What becomes of Paul? If the Gospels and Acts are mythical, - TopicsExpress



          

What becomes of Paul? If the Gospels and Acts are mythical, then Paul, our earliest literary witness to Christianity, stands virtually without a historical point of reference. Indeed, the one rock in the Pauline literature that offers any help, the mention of the Nabatean king Aretas having a governor in Damascus, better supports a date around 85 B.C. than a chronology that places Paul’s ministry in the 40s A.D. – when the Romans were in complete control of the area. It might also offer a point of contact with a breakaway movement within Essenism around that time, as evidenced in the Scrolls, and the sect’s sojourn in Damascus, similarly authenticated. However this may be, the placing of Jesus in the time of Pontius Pilate is readily enough explained in Scrolls chronology by the reference to the death of the Teacher being “forty years” before the collapse of an armed revolt. The Christian storytellers would then have taken this latter point as the fall of Masada to the Romans in A.D. 73, and found the death of their second “Teacher” at thirty-three, during the procuratorship of the luckless Pilate (26-36 A.D.). There are obviously many problems raised by this new appraisal of Christian traditions.
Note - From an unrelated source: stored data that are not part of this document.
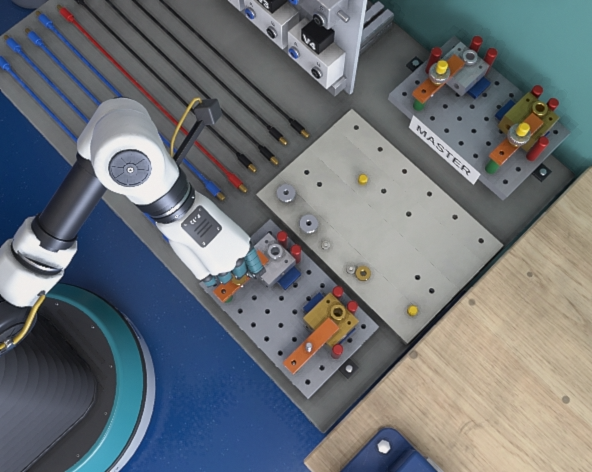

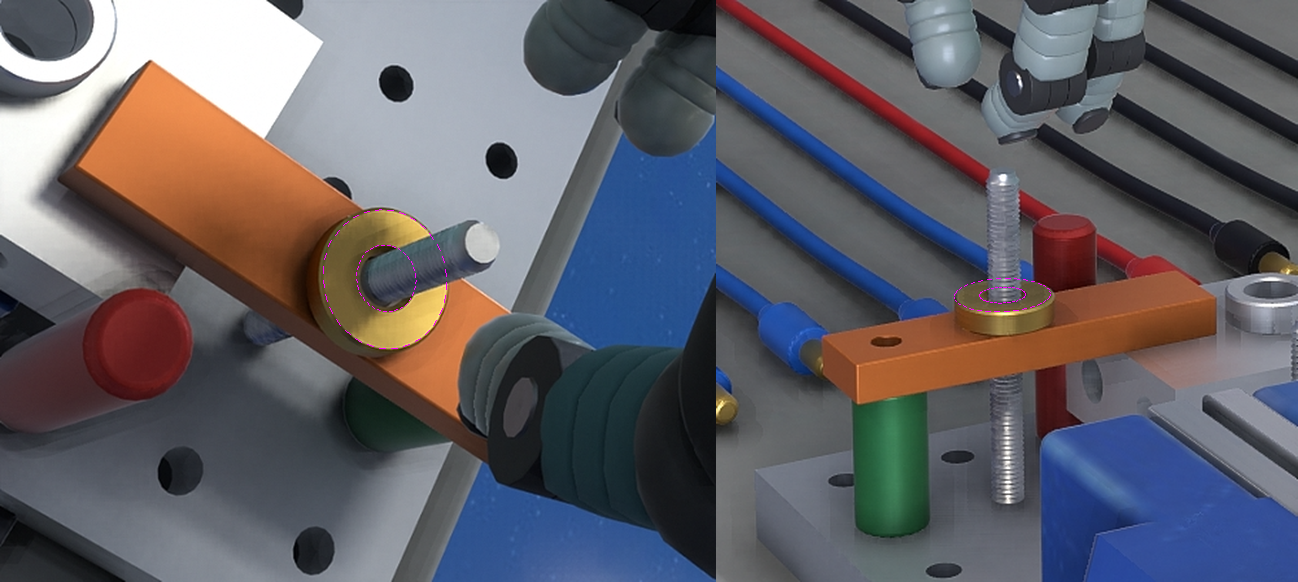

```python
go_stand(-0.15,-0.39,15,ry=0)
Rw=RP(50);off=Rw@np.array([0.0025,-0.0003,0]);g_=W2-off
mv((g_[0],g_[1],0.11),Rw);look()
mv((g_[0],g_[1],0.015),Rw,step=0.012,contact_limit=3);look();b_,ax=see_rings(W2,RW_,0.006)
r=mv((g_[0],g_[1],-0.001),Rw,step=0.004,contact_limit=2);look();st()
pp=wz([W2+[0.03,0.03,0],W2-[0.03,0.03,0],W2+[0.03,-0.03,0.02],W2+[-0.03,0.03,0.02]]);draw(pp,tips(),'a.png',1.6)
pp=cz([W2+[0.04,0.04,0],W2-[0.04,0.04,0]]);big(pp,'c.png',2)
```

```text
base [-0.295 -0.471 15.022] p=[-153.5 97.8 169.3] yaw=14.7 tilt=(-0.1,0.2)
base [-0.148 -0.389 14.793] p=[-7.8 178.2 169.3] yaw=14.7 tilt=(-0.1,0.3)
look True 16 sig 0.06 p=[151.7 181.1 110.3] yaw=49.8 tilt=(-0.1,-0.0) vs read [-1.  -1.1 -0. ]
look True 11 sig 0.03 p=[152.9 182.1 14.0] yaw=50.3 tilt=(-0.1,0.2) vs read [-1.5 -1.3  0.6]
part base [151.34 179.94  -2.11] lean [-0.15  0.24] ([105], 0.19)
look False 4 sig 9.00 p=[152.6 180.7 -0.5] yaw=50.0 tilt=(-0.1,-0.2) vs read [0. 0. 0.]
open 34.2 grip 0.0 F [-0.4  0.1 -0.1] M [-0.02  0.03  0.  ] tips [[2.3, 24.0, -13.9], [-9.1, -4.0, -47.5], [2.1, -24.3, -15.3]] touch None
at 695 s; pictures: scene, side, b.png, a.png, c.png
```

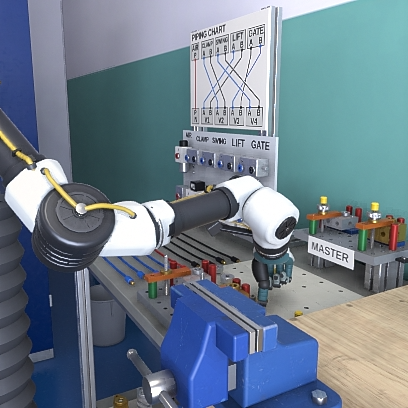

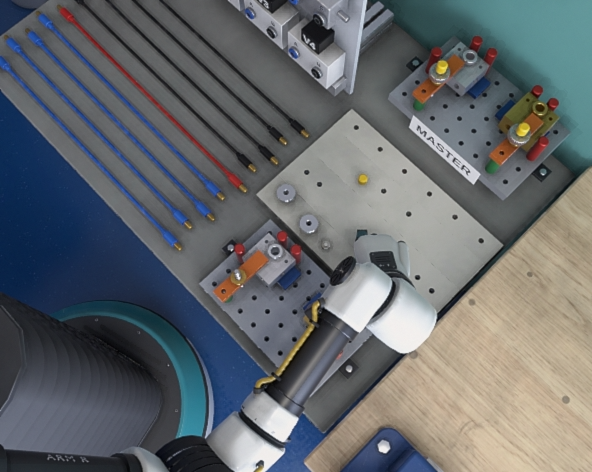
Nevertheless the point to be remembered is that all future work must be based first on the literary conclusions of our comparison with the Scrolls. The New Testament records after all are our only worthwhile sources for the Christian story. If they can no longer be taken at their face value, we must determine just what is their import, how they were produced and for what purpose. All other considerations are secondary. We stand at the beginning of a long and exciting road. Not all our conclusions are going to be palatable. Not only is the historicity of the New Testament stories being called into question but the very nature of the underlying material must give occasion for pained surprise. Enough has already been resolved for us to realize that we are dealing with an extreme form of Essenism which is not only on the fringes of Judaism but even of any strictly religious philosophy at all. We are in the world of dark magic, and in particular that kind which deals with the calling up of the spirits of the dead for the purposes of necromancy. Beneath the surface of innocuous tales of giving life to little girls and older men lie incantations and even detailed rites of flesh-cutting and ventriloquism.